Lowdown: A video game’s baddie gets sick of his continuous misrepresentation.
What could be a better idea for a children oriented computer animation film than depicting the events taking place inside video games once gaming is over? Or rather, how come we had to wait so long for Wreck-It Ralph, the movie that asks that very question?
Our Ralph (the voice of John C. Reilly) is the monster baddie from a famous video arcade game, Fix-It Felix. As the game has it, Ralph is the baddie that wreaks havoc at a residential tower while the player controlled Felix fixes things up. At the end of a successful level the residents gather up to throw Ralph off the roof.
The problem is, the same residents hate Ralph even when the game is over. While Ralph feels there would not be a game without him, they shun him to the dumpster while they party at their comfy flats. No more, says Ralph; he decides to seek his fortunes elsewhere in an effort to receive recognition for all his hard work.
He does so elsewhere, which in this particular case stands for another arcade machine. In this particular case, a shooter. Only that in his absence Fix-It Felix becomes useless and is threatened with unplugging, which would doom its residents. What will be the fate of the residents of this video game world?
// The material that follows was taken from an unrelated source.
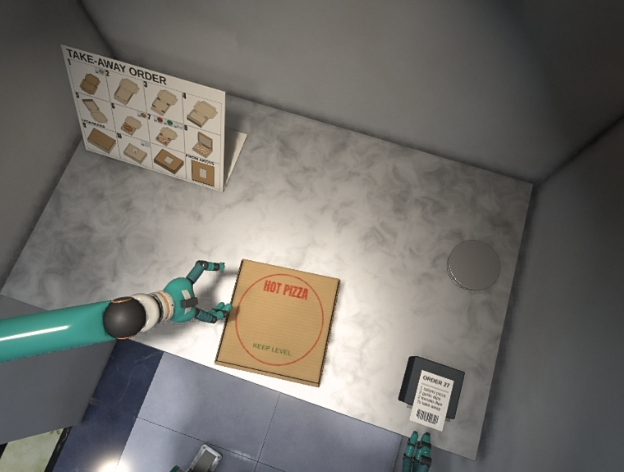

As implied, the beauty of Wreck-It Ralph is in its setting, a setting that makes the most of the material granted to it by the richness of video games (a richness that, to this gamer, can easily surpass that of movies). Throw in references to familiar video games, including some of the arcade era’s top hits, and there is immediate appeal to this child of that era. But there is more to Wreck-It Ralph’s charms.
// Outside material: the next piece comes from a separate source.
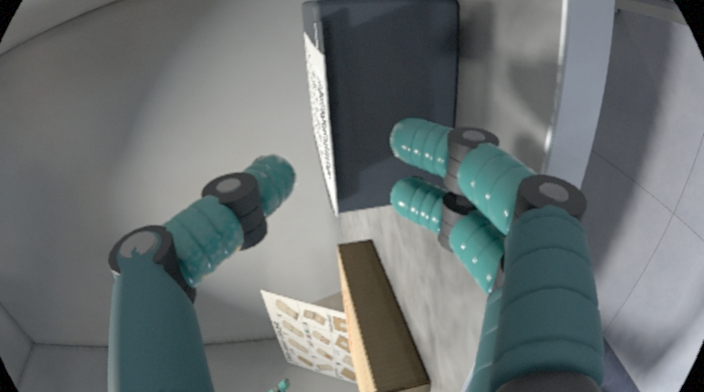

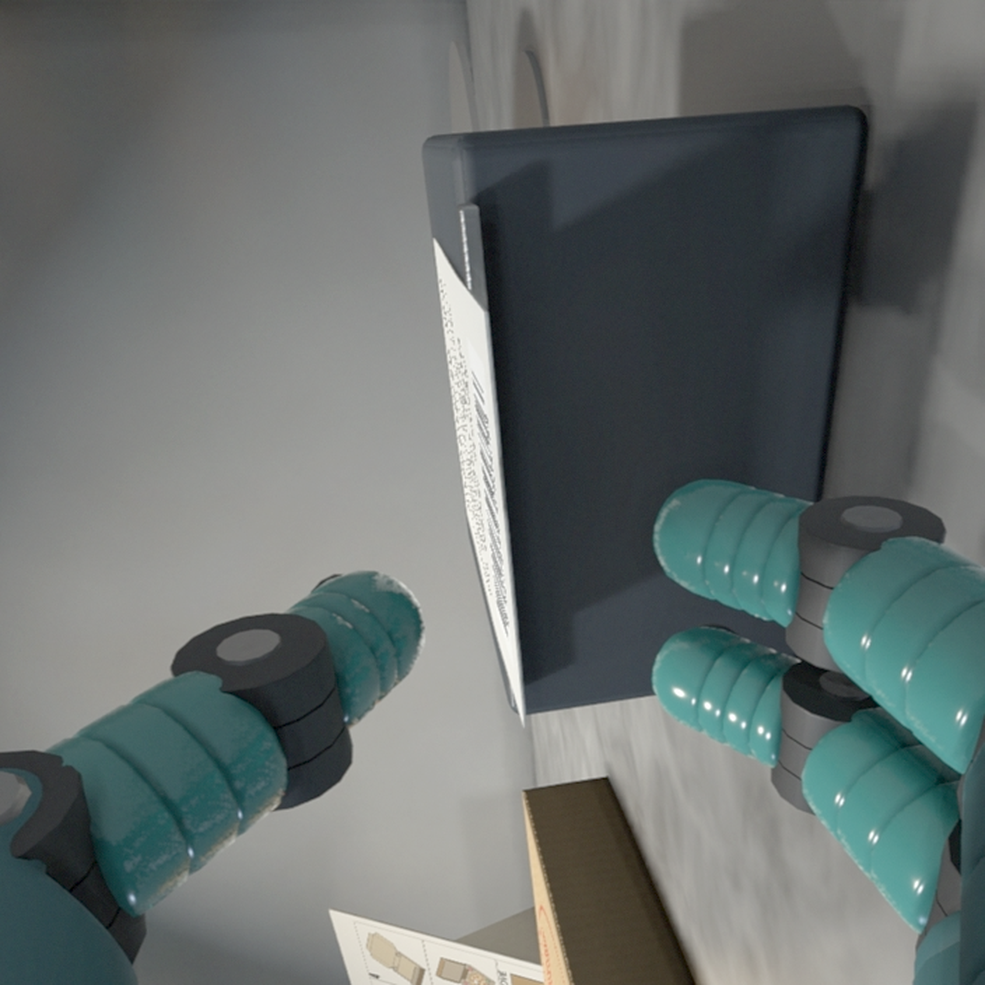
Seriously, behind Wreck-It Ralph there is this whole idea of doing good through not following the usual path, not doing what others necessarily consider to be good, and not following the path that everyone else seems to tread. While the idea itself may not sound too revolutionary to any thinker, by Hollywood’s standards it is. Particularly by Hollywood’s standards for kids movies, the epitome of conformism.
Then there is that peculiar reason I liked Wreck-It Ralph, a reason I probably share with only a few others: that warrior woman (voiced by Jane Lynch) that Ralph meets at that shooter game he has a go at? The absence of an N7 decal aside, she is Mass Effect’s Commander Shepard from start to finish. With the not so notable exception of hair color, she was obviously made to look like my favourite Shepard – that is, FemShep. No one can ever claim Commander Shepard never made it to the big screen!
It's not just Mass Effect. There are hints at Mario Kart's Rainbow Road level, to name but one example. That is, Wreck-It Ralph clearly points at some favourite gaming moments. Any gamer should be able to find their bit of bliss with Wreck-It Ralph.
Overall: One of the better computer animated movies for children young and old. 4 out of 5 crabs.